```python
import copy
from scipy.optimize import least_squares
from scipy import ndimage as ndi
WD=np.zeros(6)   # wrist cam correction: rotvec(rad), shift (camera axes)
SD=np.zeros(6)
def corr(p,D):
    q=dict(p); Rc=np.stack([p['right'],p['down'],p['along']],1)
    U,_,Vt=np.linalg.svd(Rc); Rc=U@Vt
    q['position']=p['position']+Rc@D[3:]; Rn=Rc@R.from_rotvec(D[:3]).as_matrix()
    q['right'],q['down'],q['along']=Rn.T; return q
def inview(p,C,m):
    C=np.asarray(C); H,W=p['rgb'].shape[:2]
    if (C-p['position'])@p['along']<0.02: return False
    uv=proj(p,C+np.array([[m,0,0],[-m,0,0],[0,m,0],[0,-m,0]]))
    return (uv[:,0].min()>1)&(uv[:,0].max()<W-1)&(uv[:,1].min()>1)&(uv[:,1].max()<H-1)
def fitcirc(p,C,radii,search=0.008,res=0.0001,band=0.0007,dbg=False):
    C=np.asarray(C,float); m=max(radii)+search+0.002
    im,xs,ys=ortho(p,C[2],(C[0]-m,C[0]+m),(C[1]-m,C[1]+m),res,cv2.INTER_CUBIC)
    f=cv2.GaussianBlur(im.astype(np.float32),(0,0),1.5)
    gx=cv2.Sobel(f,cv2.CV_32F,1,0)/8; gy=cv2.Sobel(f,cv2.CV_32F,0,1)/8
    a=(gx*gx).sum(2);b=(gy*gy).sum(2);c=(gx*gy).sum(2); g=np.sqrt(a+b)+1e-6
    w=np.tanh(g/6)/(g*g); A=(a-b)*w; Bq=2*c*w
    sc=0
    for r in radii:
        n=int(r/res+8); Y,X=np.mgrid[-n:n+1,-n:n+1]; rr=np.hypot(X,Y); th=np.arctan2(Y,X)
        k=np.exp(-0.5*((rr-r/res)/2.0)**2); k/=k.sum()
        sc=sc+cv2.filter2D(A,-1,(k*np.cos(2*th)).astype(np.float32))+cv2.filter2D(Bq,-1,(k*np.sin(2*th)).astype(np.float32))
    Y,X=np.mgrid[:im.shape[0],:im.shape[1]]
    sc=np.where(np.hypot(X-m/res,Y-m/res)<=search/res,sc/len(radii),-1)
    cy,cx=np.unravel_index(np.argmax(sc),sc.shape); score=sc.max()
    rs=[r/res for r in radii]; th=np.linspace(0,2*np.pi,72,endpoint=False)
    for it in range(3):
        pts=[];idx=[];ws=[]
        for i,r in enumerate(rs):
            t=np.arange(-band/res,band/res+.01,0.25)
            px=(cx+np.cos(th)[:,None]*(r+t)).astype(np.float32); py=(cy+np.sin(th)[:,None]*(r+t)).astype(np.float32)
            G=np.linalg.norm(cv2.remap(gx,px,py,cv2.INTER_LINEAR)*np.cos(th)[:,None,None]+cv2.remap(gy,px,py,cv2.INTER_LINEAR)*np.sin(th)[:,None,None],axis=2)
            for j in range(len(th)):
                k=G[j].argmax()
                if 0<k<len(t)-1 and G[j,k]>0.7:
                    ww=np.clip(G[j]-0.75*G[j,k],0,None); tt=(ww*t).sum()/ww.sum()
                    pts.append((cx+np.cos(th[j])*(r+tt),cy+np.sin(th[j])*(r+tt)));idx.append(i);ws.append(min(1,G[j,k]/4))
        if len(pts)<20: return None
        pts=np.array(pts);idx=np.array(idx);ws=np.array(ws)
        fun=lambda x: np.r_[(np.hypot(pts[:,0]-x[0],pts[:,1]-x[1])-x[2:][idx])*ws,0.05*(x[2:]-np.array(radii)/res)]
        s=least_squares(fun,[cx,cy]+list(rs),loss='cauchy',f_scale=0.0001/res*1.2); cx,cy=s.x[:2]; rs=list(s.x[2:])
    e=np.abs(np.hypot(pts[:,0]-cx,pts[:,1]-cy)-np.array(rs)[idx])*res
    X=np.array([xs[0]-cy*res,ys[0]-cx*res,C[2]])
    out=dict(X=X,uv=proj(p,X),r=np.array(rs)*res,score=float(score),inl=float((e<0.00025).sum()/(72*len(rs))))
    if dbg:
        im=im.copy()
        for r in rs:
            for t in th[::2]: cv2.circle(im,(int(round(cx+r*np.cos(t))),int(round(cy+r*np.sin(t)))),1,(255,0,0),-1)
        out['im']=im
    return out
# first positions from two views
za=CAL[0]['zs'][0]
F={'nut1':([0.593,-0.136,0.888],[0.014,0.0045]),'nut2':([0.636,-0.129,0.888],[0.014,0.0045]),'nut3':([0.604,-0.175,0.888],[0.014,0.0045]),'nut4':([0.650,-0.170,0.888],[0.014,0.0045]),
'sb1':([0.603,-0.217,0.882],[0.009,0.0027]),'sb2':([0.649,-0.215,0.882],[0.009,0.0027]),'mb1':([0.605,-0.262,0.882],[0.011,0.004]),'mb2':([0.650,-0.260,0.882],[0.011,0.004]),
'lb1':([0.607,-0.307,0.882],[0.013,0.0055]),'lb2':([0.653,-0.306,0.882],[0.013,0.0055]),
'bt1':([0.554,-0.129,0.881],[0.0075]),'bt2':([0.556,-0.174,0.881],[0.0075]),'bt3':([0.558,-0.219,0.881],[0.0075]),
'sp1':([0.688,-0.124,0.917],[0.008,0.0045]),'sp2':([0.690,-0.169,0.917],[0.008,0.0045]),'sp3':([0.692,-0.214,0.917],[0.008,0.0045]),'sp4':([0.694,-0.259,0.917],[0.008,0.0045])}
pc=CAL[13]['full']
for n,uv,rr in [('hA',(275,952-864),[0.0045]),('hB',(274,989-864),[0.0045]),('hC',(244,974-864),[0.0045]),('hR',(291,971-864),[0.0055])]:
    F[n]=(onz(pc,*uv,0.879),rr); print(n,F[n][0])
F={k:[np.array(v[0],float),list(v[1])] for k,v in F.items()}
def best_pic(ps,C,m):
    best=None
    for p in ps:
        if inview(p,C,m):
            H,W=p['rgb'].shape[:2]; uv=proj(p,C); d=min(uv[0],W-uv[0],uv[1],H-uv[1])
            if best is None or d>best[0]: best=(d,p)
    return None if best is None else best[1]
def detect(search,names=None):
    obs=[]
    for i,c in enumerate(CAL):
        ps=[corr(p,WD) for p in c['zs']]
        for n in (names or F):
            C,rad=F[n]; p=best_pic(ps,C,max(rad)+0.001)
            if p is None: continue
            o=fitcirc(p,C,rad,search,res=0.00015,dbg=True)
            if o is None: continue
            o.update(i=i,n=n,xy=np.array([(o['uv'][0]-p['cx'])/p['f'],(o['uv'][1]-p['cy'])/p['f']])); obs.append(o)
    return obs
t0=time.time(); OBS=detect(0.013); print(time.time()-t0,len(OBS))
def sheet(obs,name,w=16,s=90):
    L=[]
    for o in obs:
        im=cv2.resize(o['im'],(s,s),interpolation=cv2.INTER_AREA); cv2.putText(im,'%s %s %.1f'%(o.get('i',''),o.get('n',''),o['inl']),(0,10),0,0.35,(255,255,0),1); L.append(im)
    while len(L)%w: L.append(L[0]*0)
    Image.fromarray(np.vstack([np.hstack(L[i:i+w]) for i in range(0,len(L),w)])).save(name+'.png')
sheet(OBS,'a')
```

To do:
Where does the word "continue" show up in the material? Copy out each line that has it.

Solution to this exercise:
            if p is None: continue
            if o is None: continue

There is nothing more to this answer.